震度7、加速度818galという過去の地震としては最大クラスの大震災を想定しています。
地震のタイプとしては先日の熊本地震と同じ、活断層が動く直下型地震となります。
今回の試験のポイントは積雪1.0メートルを想定し、積雪荷重が10トン乗っているところ。
住宅は地震時、頭の荷重が重くなればなるほど建物の揺れが増幅します。
つまり、積雪地域(北陸)において最悪の条件下での試験となるのです。
この条件、業界の方であればもうお分かりですね。
これは過去に誰も足を踏み入れていない未到の領域。
まさに前人未到の挑戦なのです。
今回の試験目的は、プレウォール工法の最大特徴である繰返しの地震に対する強さを壁単体ではなく
実際の建物で実証しようという試み。
それも最悪の条件下で。
目標は、本震(震度7相当)のあとの強い余震(震度6相当)に何度も耐え続けること。
しかも今回の熊本地震のような、想定外の震度7が2回続くことにもできれば耐えて欲しいという想いでした。
ただ2回目については、1回目の結果次第。
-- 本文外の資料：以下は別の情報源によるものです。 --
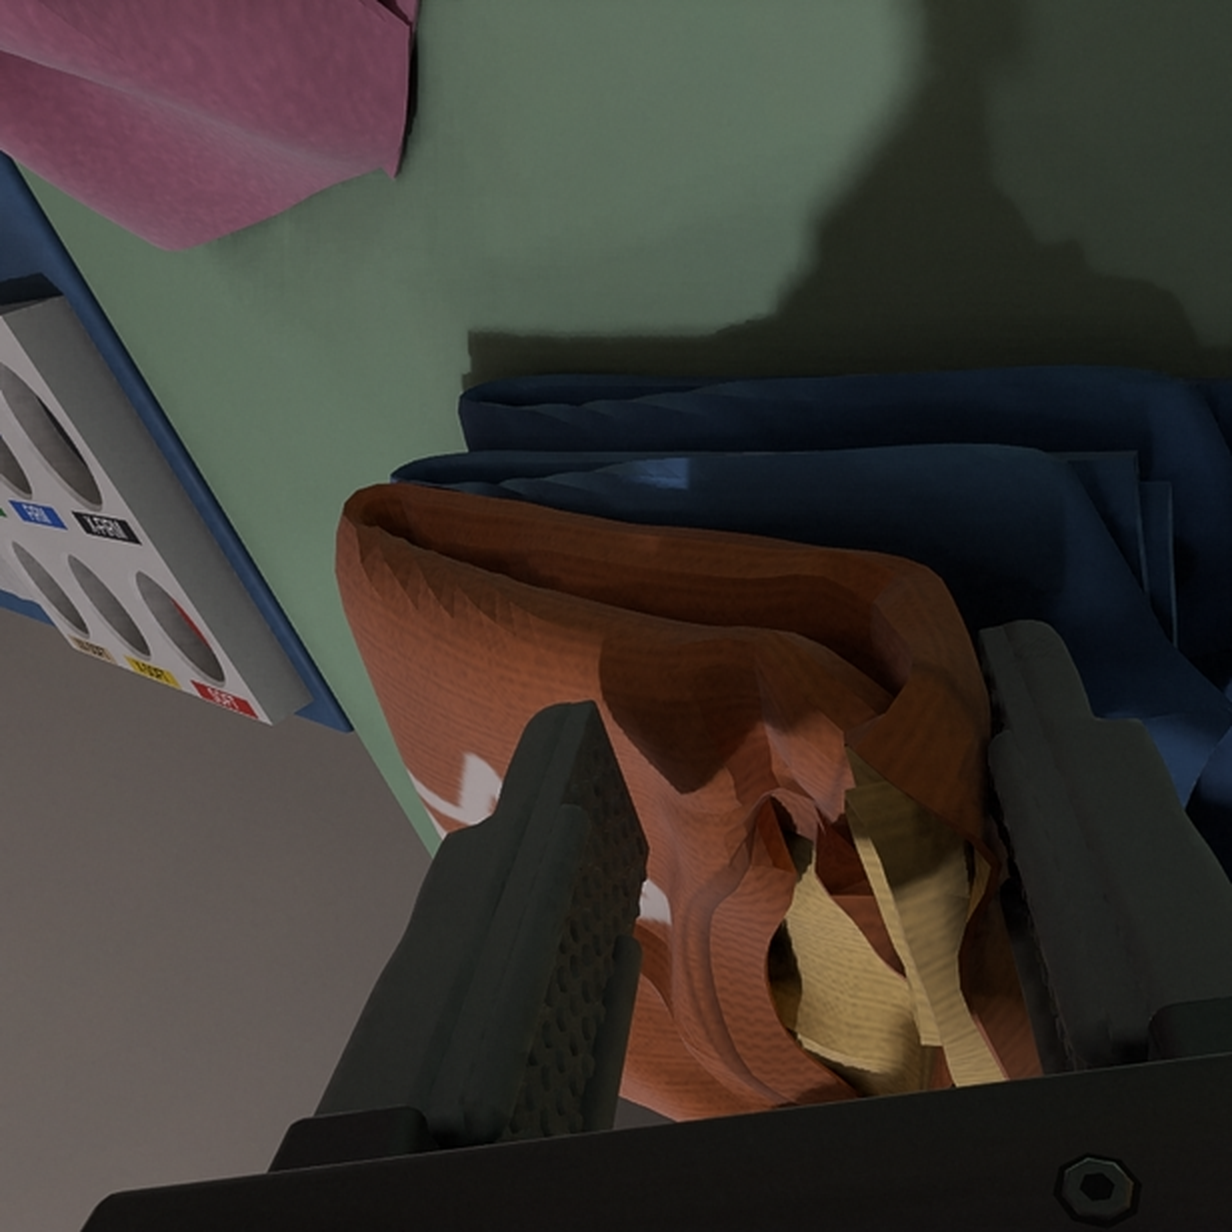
先ず1回目をやってみないと分からないという状況。
今回のプロジェクトは構造力学の分野で権威ある先生に監修していただいていたのですが、
過去に例がないだけに先生にも予想ができない世界なのです。
先ずは、1回目加震、阪神淡路大震災100%(震度7相当/818gal)
試験動画をご覧下さい。
1回目加震後、多少の釘の浮きは見られましたが、特別大きな損傷はない状態でした。
そして先生から一言。
「2回目加震100%行きましょう!」
さすが!プレウォール!!
2回目加震、阪神淡路大震災100%(震度7相当/818gal)
試験動画をご覧ください。
2回目加震後、さすがに2回目はダメージがいたるところに発生しました。
但し、致命的な損傷はなく余震クラスであればまだまだ行ける状態。
3回目加震以降は時間の許す限り、余震を繰り返し行うということで、
阪神淡路大震災50%(震度6相当/400gal)を計8回行いました。
このクラスの揺れであればダメージによる低減率も緩やかであり、100回ぐらい続けても
十分耐えれるであろうという見解でした。
現在の建築基準法の耐震基準では、震度6強や7の地震が一回来ることしか想定していません。
今回の熊本地震では2000年に改正された新耐震基準で建てられた住宅が最大17棟*も全壊したそうです。
つまり、現行の耐震基準は最低基準であることを十分に認識して耐震設計を行う必要があります。
今回の実験で積雪地域において、最も危険である積雪時の大震災でもプレウォール工法
であれば本震2回、その後の余震にも耐え続けることが実証されました。
今回の実験結果は今後の木造建築業界の発展のため、学会発表も行いたいと考えています。
自然災害というのはいつも想定外なことが起こるものです。
「備えあれば憂いなし」
ウッドリンクはこれからも安心で安全な構造体を提供していきたいと思います。
※5月14日の日本建築学会の報告会にて、当初全壊は51棟と見られていましたが、
その後の検証により、最小10棟最大17棟と訂正がありました。